次日一早,王姑娘这许多日以来,难得睡了个懒觉。
许是因为心事太重,在梦中的她追着齐王殿下走个不停,累得掉了泪,却始终不见李承衍回一次头。
侍女焦急地小声唤她,将她叫醒。王家姑娘匆匆起身,掀开帐帘门,一眼就看见齐王李承衍等在门口,面色阴沉。
他芝兰玉树的一个人,站在阳光下,似全身沐浴金光中。
王姑娘恍如梦中,手足无措地侧身请他进来,搜肠倒肚搜刮想对他说的话。
哪知李承衍啜一口茶,云淡风轻地问:“听闻昨夜,你去了郑姑娘帐子中?”
如同一盆凉水,兜头浇透心窝。
王家姑娘也是父兄娇宠着长大,心底压抑的那点小脾气窜了出来。我比她到底是差在哪里?为何如我这般的大家闺秀你不肯正眼看一次,如她那样的女子,心中明明没有你,你却非要用尽心机留她在身边?
王姑娘垂下眸,声音也淡淡的:“帐中血腥气甚浓,睡不着,去问郑姑娘讨一盆花。”
她的榻旁,放着一株腊梅,清香扑鼻,秀丽婉约。
是昨夜临离开前,郑三琯眼中含泪,亲自递到她手中的:“…未能拜见王妃,是三琯的错。今日你我初见,王妃圣洁高雅,请定要收下我这盆腊梅花。”
九月天气,郑三琯却能种出腊梅花。
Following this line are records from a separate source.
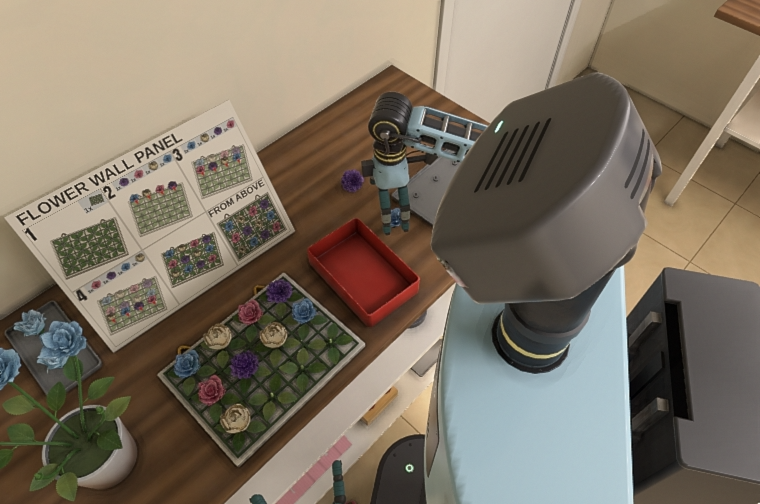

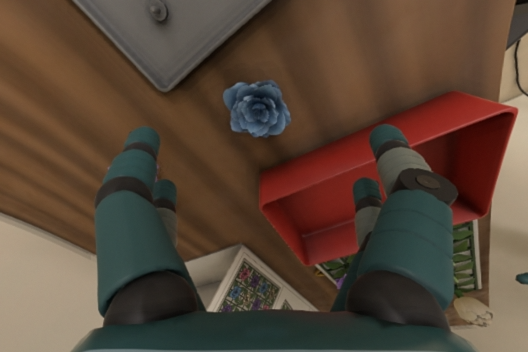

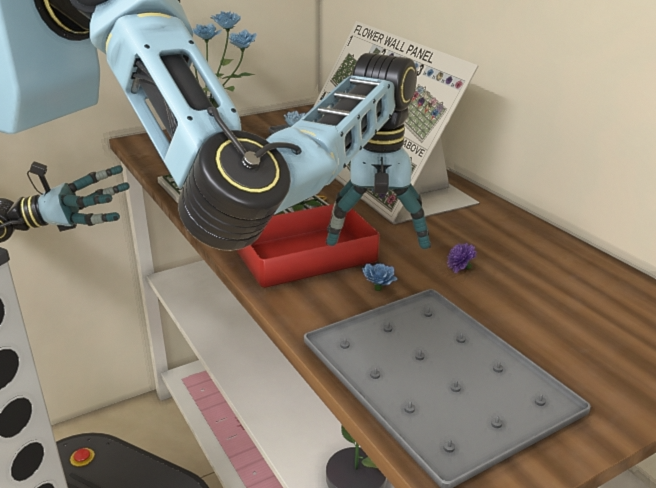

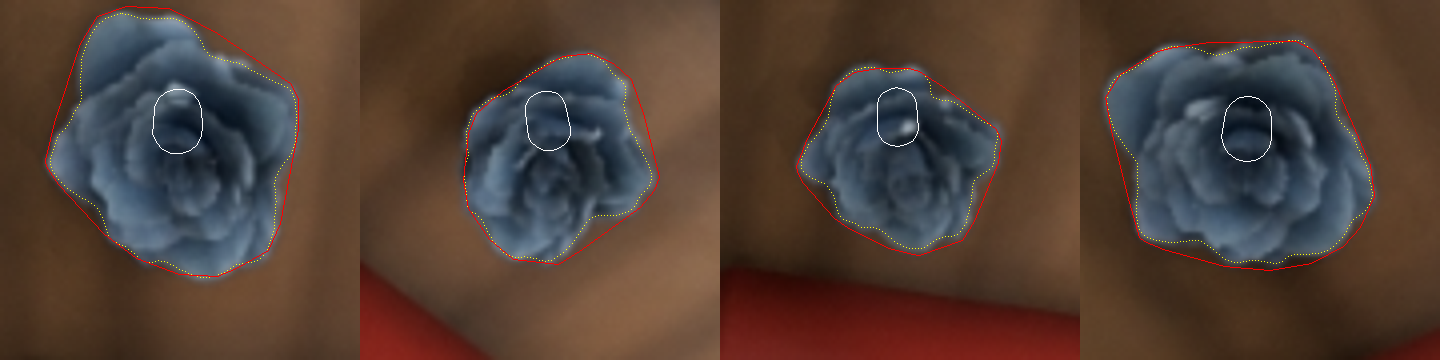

枝条修长,点缀朵朵鹅黄小花。
可这腊梅,却勾起李承衍心底最深的回忆。
十一岁那年初雪,老皇帝思念先皇后,在雪中就着腊梅饮酒,喝得醉眼朦胧。
李承衍一身蓑衣,跪在老皇帝的身前,神色焦虑。
“齐鲁暴雪,山东巡抚曹弘八百里加急送来奏报。暴雪压塌了民间土屋,更有多人被困在冰封的家中,亟需朝廷赈灾。父皇,四哥压下奏章不报,分明是想等事态严重时再出手,沽名钓誉。”
李承衍越说越激动,紧紧攥着老皇帝衣角:“父皇,四哥沽名钓誉事小,齐鲁受灾的灾民事大。父皇万不能坐视不理!”
老皇帝喝得醉眼惺忪,怔怔地看着儿子,抚着他肩头,茫茫然道:“…齐鲁是你娘亲的娘家。雪中腊梅,银装缀黄,总让我想起她怀着你时那一身白狐裘,乌发上戴着的金凤发冠。”
李承衍跪在地上,狠狠将头砸向地面。
再抬起时,却只见到老皇帝呜咽着,醉倒在锦垫上。
李承衍再看不下去,猛地冲了出去。
偌大的承乾殿,却仿佛有无数双眼睛,一瞬不瞬地注视着他,谴责着他,控诉着他。